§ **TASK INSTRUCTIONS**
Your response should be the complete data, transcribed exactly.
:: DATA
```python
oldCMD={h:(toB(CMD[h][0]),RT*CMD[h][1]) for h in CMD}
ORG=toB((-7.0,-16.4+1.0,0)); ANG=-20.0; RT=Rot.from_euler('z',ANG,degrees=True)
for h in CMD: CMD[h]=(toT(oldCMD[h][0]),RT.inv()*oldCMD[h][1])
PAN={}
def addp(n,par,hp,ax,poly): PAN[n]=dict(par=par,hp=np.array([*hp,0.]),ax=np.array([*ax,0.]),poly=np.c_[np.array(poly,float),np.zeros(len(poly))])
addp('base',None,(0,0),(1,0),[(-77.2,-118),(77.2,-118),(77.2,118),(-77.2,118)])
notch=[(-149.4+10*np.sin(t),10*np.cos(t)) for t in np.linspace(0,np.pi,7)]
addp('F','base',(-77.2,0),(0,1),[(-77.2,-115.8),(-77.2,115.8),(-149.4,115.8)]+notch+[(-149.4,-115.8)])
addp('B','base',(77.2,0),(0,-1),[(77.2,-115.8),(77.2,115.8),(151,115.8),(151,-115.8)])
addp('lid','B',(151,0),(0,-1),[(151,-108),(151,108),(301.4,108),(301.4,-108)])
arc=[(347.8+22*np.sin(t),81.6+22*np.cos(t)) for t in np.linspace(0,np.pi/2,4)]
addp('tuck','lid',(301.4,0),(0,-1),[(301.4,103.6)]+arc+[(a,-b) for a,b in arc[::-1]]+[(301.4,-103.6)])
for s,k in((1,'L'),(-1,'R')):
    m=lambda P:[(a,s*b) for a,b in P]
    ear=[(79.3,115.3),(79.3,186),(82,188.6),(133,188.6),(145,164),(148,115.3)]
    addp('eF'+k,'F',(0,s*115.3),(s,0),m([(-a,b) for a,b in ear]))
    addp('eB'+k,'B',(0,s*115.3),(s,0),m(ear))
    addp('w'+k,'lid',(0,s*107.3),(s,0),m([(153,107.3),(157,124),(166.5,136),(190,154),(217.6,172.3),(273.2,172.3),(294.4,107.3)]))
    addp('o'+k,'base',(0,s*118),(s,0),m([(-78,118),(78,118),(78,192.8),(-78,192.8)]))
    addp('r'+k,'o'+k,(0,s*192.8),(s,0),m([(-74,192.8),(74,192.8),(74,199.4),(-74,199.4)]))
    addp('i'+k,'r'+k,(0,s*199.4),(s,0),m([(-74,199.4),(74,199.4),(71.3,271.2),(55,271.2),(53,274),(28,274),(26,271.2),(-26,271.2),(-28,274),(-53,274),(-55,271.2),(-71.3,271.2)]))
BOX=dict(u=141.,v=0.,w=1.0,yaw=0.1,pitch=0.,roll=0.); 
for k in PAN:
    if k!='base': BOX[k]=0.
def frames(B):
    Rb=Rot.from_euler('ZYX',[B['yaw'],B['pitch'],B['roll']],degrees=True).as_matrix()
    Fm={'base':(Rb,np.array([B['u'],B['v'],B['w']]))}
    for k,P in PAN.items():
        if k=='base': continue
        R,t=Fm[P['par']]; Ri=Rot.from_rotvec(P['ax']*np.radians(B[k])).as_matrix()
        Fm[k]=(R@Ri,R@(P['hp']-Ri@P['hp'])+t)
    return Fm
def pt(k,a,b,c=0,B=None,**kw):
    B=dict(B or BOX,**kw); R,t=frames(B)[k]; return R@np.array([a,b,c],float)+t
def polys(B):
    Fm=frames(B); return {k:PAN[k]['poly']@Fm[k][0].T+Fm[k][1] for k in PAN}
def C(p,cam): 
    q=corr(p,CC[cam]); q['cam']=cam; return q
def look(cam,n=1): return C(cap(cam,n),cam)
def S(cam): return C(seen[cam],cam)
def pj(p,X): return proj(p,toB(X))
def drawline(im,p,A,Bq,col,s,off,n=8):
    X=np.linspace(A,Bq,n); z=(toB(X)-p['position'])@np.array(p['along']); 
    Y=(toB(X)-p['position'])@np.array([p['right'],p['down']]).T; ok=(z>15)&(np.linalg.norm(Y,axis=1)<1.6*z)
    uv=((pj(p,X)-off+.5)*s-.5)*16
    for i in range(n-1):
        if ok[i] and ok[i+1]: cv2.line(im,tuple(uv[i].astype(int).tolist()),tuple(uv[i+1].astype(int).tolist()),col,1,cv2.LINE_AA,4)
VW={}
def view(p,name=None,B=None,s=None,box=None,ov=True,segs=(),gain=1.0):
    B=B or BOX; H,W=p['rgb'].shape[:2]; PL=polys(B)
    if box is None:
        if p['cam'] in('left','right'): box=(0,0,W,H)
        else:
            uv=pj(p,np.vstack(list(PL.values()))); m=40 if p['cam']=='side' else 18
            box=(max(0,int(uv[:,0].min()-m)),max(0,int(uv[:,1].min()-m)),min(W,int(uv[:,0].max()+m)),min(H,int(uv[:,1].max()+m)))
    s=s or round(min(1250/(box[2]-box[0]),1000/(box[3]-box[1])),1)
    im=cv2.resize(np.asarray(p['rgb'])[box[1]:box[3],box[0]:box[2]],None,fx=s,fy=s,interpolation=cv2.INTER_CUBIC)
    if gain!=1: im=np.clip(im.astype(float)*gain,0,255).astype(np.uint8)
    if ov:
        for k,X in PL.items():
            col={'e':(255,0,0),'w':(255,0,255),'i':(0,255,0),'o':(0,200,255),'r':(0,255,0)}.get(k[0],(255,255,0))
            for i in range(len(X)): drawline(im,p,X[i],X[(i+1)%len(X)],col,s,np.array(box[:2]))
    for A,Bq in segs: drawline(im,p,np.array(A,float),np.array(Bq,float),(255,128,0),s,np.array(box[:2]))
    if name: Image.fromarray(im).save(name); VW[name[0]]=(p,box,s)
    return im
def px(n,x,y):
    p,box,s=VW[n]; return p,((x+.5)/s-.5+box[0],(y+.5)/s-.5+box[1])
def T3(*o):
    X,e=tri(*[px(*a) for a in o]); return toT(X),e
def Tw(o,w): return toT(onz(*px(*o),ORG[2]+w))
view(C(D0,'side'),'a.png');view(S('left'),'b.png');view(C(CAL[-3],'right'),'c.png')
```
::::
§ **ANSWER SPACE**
```python
oldCMD={h:(toB(CMD[h][0]),RT*CMD[h][1]) for h in CMD}
ORG=toB((-7.0,-16.4+1.0,0)); ANG=-20.0; RT=Rot.from_euler('z',ANG,degrees=True)
for h in CMD: CMD[h]=(toT(oldCMD[h][0]),RT.inv()*oldCMD[h][1])
PAN={}
def addp(n,par,hp,ax,poly): PAN[n]=dict(par=par,hp=np.array([*hp,0.]),ax=np.array([*ax,0.]),poly=np.c_[np.array(poly,float),np.zeros(len(poly))])
addp('base',None,(0,0),(1,0),[(-77.2,-118),(77.2,-118),(77.2,118),(-77.2,118)])
notch=[(-149.4+10*np.sin(t),10*np.cos(t)) for t in np.linspace(0,np.pi,7)]
addp('F','base',(-77.2,0),(0,1),[(-77.2,-115.8),(-77.2,115.8),(-149.4,115.8)]+notch+[(-149.4,-115.8)])
addp('B','base',(77.2,0),(0,-1),[(77.2,-115.8),(77.2,115.8),(151,115.8),(151,-115.8)])
addp('lid','B',(151,0),(0,-1),[(151,-108),(151,108),(301.4,108),(301.4,-108)])
arc=[(347.8+22*np.sin(t),81.6+22*np.cos(t)) for t in np.linspace(0,np.pi/2,4)]
addp('tuck','lid',(301.4,0),(0,-1),[(301.4,103.6)]+arc+[(a,-b) for a,b in arc[::-1]]+[(301.4,-103.6)])
for s,k in((1,'L'),(-1,'R')):
    m=lambda P:[(a,s*b) for a,b in P]
    ear=[(79.3,115.3),(79.3,186),(82,188.6),(133,188.6),(145,164),(148,115.3)]
    addp('eF'+k,'F',(0,s*115.3),(s,0),m([(-a,b) for a,b in ear]))
    addp('eB'+k,'B',(0,s*115.3),(s,0),m(ear))
    addp('w'+k,'lid',(0,s*107.3),(s,0),m([(153,107.3),(157,124),(166.5,136),(190,154),(217.6,172.3),(273.2,172.3),(294.4,107.3)]))
    addp('o'+k,'base',(0,s*118),(s,0),m([(-78,118),(78,118),(78,192.8),(-78,192.8)]))
    addp('r'+k,'o'+k,(0,s*192.8),(s,0),m([(-74,192.8),(74,192.8),(74,199.4),(-74,199.4)]))
    addp('i'+k,'r'+k,(0,s*199.4),(s,0),m([(-74,199.4),(74,199.4),(71.3,271.2),(55,271.2),(53,274),(28,274),(26,271.2),(-26,271.2),(-28,274),(-53,274),(-55,271.2),(-71.3,271.2)]))
BOX=dict(u=141.,v=0.,w=1.0,yaw=0.1,pitch=0.,roll=0.); 
for k in PAN:
    if k!='base': BOX[k]=0.
def frames(B):
    Rb=Rot.from_euler('ZYX',[B['yaw'],B['pitch'],B['roll']],degrees=True).as_matrix()
    Fm={'base':(Rb,np.array([B['u'],B['v'],B['w']]))}
    for k,P in PAN.items():
        if k=='base': continue
        R,t=Fm[P['par']]; Ri=Rot.from_rotvec(P['ax']*np.radians(B[k])).as_matrix()
        Fm[k]=(R@Ri,R@(P['hp']-Ri@P['hp'])+t)
    return Fm
def pt(k,a,b,c=0,B=None,**kw):
    B=dict(B or BOX,**kw); R,t=frames(B)[k]; return R@np.array([a,b,c],float)+t
def polys(B):
    Fm=frames(B); return {k:PAN[k]['poly']@Fm[k][0].T+Fm[k][1] for k in PAN}
def C(p,cam): 
    q=corr(p,CC[cam]); q['cam']=cam; return q
def look(cam,n=1): return C(cap(cam,n),cam)
def S(cam): return C(seen[cam],cam)
def pj(p,X): return proj(p,toB(X))
def drawline(im,p,A,Bq,col,s,off,n=8):
    X=np.linspace(A,Bq,n); z=(toB(X)-p['position'])@np.array(p['along']); 
    Y=(toB(X)-p['position'])@np.array([p['right'],p['down']]).T; ok=(z>15)&(np.linalg.norm(Y,axis=1)<1.6*z)
    uv=((pj(p,X)-off+.5)*s-.5)*16
    for i in range(n-1):
        if ok[i] and ok[i+1]: cv2.line(im,tuple(uv[i].astype(int).tolist()),tuple(uv[i+1].astype(int).tolist()),col,1,cv2.LINE_AA,4)
VW={}
def view(p,name=None,B=None,s=None,box=None,ov=True,segs=(),gain=1.0):
    B=B or BOX; H,W=p['rgb'].shape[:2]; PL=polys(B)
    if box is None:
        if p['cam'] in('left','right'): box=(0,0,W,H)
        else:
            uv=pj(p,np.vstack(list(PL.values()))); m=40 if p['cam']=='side' else 18
            box=(max(0,int(uv[:,0].min()-m)),max(0,int(uv[:,1].min()-m)),min(W,int(uv[:,0].max()+m)),min(H,int(uv[:,1].max()+m)))
    s=s or round(min(1250/(box[2]-box[0]),1000/(box[3]-box[1])),1)
    im=cv2.resize(np.asarray(p['rgb'])[box[1]:box[3],box[0]:box[2]],None,fx=s,fy=s,interpolation=cv2.INTER_CUBIC)
    if gain!=1: im=np.clip(im.astype(float)*gain,0,255).astype(np.uint8)
    if ov:
        for k,X in PL.items():
            col={'e':(255,0,0),'w':(255,0,255),'i':(0,255,0),'o':(0,200,255),'r':(0,255,0)}.get(k[0],(255,255,0))
            for i in range(len(X)): drawline(im,p,X[i],X[(i+1)%len(X)],col,s,np.array(box[:2]))
    for A,Bq in segs: drawline(im,p,np.array(A,float),np.array(Bq,float),(255,128,0),s,np.array(box[:2]))
    if name: Image.fromarray(im).save(name); VW[name[0]]=(p,box,s)
    return im
def px(n,x,y):
    p,box,s=VW[n]; return p,((x+.5)/s-.5+box[0],(y+.5)/s-.5+box[1])
def T3(*o):
    X,e=tri(*[px(*a) for a in o]); return toT(X),e
def Tw(o,w): return toT(onz(*px(*o),ORG[2]+w))
view(C(D0,'side'),'a.png');view(S('left'),'b.png');view(C(CAL[-3],'right'),'c.png')
```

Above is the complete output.